La sintomatología ansiosa, los miedos, la tristeza persistente, la irritabilidad, las dificultades en las habilidades sociales y problemas de conducta o las dificultades de aprendizaje o problemas de atención y concentración, son algunas de las causas que llevan a los más pequeños a consulta durante este periodo.
«En los últimos años, especialmente desde la pandemia, hemos observado un aumento significativo en la demanda de atención psicológica infantil y juvenil. Actualmente hay una mayor conciencia en las familias, que consultan antes y con menos estigma. En general, los casos que llegan a las consultas son menores con sintomatología ansiosa y depresiva. El uso excesivo de pantallas en niños muy pequeños ha impactado negativamente en el desarrollo del lenguaje y las habilidades sociales, en algunos casos. En población preadolescente y adolescente, preocupa especialmente el mal uso o inadecuado de redes sociales, que puede afectar la autoestima y el estado de ánimo», asegura Èlia Sasot Ibáñez, especialista en Psicología Infantil y Juvenil, y miembro de Top Doctors Group.
El periodo de adaptación
Los menores tienen una enorme capacidad de adaptación.
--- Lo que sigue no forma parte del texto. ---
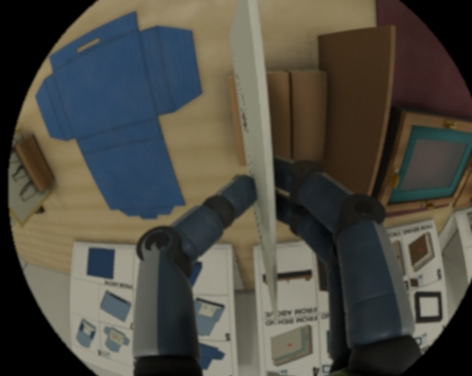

Los expertos coinciden en que el periodo de adaptación a la vuelta al cole suele estar entre 2 y 4 semanas, aunque depende del niño y del entorno. Para hacer esta transición más fácil y motivadora, es aconsejable positivizar el momento para que el menor tenga menos impacto mental durante el periodo, normalizar las emociones, y hablar del tema con naturalidad y entusiasmo.
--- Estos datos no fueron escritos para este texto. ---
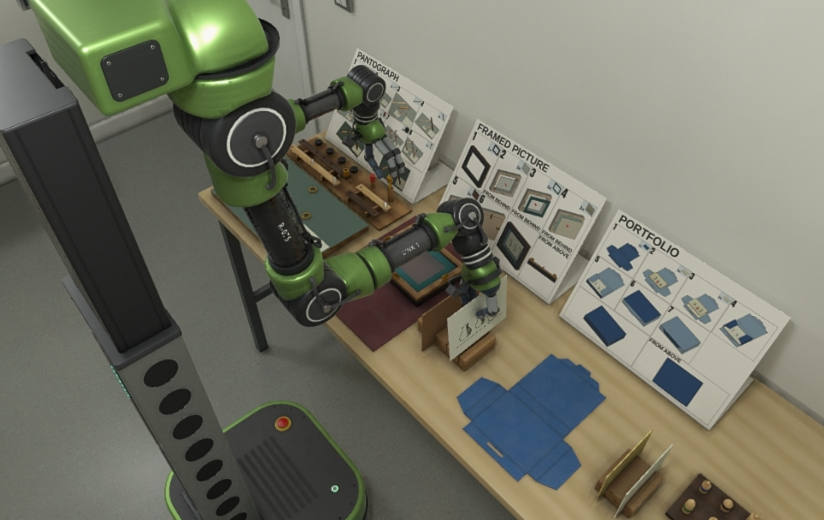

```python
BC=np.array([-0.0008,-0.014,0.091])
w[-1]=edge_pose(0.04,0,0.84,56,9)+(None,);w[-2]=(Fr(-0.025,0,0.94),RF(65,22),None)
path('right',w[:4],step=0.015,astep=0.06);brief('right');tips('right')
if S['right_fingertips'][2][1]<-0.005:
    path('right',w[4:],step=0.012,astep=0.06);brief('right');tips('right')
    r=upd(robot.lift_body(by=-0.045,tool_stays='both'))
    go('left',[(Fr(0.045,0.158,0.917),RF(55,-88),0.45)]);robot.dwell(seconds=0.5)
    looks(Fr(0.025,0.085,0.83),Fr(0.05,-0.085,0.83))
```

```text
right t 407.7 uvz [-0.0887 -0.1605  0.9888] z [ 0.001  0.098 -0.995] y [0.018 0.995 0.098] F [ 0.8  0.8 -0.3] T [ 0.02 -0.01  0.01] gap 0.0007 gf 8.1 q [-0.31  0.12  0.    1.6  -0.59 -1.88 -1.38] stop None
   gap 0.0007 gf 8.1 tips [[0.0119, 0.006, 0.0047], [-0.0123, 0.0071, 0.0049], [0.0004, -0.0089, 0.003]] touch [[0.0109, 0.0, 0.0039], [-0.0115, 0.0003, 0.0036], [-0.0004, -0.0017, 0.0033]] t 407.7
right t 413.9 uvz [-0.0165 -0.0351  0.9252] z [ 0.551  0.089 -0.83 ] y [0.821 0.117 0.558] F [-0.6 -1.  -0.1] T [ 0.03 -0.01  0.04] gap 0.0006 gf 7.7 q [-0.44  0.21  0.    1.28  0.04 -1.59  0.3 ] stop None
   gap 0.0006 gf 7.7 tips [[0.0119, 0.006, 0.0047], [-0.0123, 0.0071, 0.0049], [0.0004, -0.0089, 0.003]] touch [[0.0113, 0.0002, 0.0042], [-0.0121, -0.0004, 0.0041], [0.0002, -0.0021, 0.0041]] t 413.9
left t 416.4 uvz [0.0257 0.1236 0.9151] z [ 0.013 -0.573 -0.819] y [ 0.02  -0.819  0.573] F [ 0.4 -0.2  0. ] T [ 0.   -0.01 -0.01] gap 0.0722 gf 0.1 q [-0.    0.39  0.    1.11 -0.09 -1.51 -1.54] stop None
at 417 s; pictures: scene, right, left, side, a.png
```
«El mejor truco es reestablecer rutinas de sueño, comidas y reducción del uso de pantallas de forma progresiva, antes de inicio del curso académico. El objetivo para los padres es que acompañen emocionalmente, sin ocultar o evitar el malestar existente, sino dando herramientas al menor para afrontarlo. Si, tras 4 semanas, el niño muestra signos como quejas físicas frecuentes como dolor de barriga o cabeza sin causa médica aparente, irritabilidad, llanto fácil o actitud desafiante, cambios en el sueño o el apetito, aislamiento o pérdida de interés por jugar o socializar, entonces es importante acudir a un especialista», recomienda Èlia Sasot Ibáñez.